At long last, the uncomfortable evening around the witches’ campfire came to an end and Jenna, Septimus and Beetle threw themselves gratefully onto the pile of rancid goat furs in the guest tepee. Exhausted, Jenna fell fast asleep with her arm around Ullr. But Septimus lay wide awake, listening to the desultory chatter of the witches settling down for the night and the sporadic screeches and screams of the nighttime creatures far below in the Forest.

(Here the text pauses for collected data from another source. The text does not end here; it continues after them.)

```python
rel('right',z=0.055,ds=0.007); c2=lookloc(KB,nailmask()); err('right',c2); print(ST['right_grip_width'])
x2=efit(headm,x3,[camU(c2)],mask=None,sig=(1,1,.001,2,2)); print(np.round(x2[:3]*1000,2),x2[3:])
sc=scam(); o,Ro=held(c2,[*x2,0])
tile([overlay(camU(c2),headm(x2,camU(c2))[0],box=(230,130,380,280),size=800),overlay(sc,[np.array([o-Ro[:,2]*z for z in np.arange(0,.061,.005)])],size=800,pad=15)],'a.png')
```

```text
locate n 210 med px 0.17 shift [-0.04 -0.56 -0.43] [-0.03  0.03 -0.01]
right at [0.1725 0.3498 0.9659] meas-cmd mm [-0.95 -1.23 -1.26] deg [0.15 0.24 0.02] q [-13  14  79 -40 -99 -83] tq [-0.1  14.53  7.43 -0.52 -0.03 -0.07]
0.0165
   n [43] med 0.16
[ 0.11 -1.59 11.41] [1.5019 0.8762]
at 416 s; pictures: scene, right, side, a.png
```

Septimus was angry with Morwenna. His mother was right, he thought, as he lay under a damp goatskin and sneezed for the umpteenth time. You never really knew where you were with a Wendron Witch. The events of the evening kept going through his head. It had started well enough, even though Jen had seemed a bit twitchy. Morwenna had made them guests of honor. Rugs and cushions were spread for them to sit on and the entire Coven had been introduced and had joined them in a large circle around the campfire. Huge logs—needing three witches apiece to carry them—were hauled off the woodpile and thrown onto the fire. He had watched the flames and sparks leap into the night sky and felt the surge of hope and possibilities that an evening around a blazing campfire brings.